A district court denied a triglyceride diesel fuel manufacturer's motion to preliminarily enjoin the American Society for Testing and Materials' (ATSM's) promulgation of a proposed new standard and guidelines for biofuels that would limit, if not bar, the use of triglyceride diesel fuel and related products. The manufacturer's feedstock for making triglyceride diesel fuel at this time consists primarily of waste vegetable oils and greases obtained from restaurants and industrial and agricultural operations. The manufacturer brought its action under the Clayton Act to enjoin the defendant oil companies and the ATSM from agreeing, combining, and conspiring to bring about the adoption of an industry standard and guidelines for triglyceride diesel fuel, the purpose and effect of which the manufacturer alleges will be to exclude it and other sellers of triglyceride diesel fuel from diesel fuel markets in the United States. But the manufacturer does not face imminent injury, since the draft ASTM triglyceride standard is at least two steps away from being approved for publication. Accordingly, the manufacturer will not be irreparably harmed if the court does not impose a preliminary injunction.
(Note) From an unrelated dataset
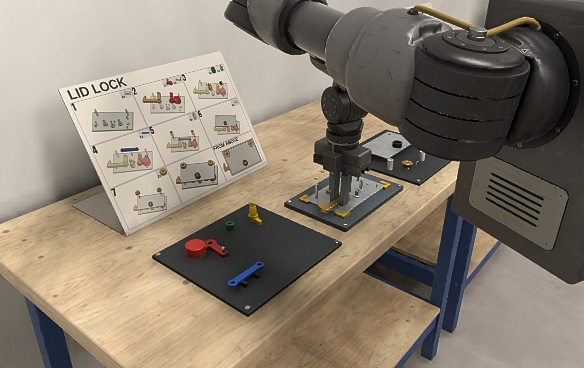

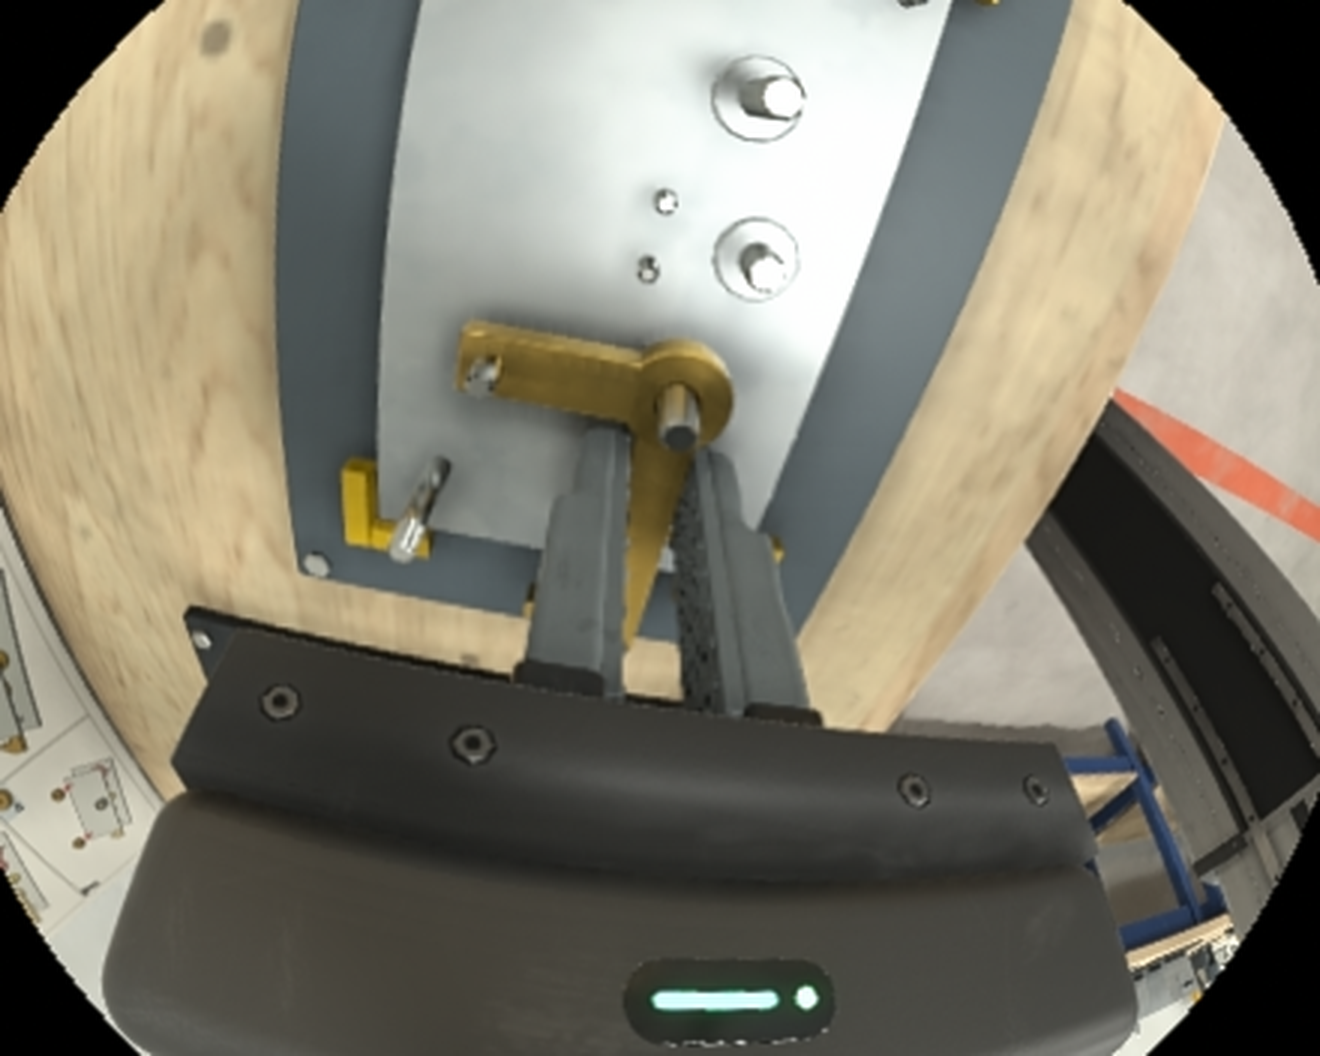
Its motion was therefore denied. Plant Oil Powered Diesel Fuel Systems, Inc. v. ExxonMobil Corp., No. 11-0103, 41 ELR 20155 (D.N.M. Apr. 18, 2011) (Browning, J.).


A district court held that a lumber company's CERCLA action against the former owner of the company's sawmill and plywood manufacturing plant for reimbursement of past and future clean up costs associated with the site is not barred by contract. When the lumber company purchased the plant in 1993, the parties entered into a sales agreement that transferred the prior owner's environmental liability to the lumber company following the expiration of a 10-year indemnity period. Since the 10-year period has passed, the former owner argued that the company's CERCLA claim was barred by contract. The agreement, however, failed to include any express language stating that the lumber company would assume the former owner's environmental liabilities once the former owner's indemnity obligations expired. The former owner's motion for summary judgment to dismiss the claim was therefore denied. Stimson Lumber Co. v. International Paper Co., No. 10-79, 41 ELR 20165 (D. Mont. Apr. 22, 2011) (Molloy, J.).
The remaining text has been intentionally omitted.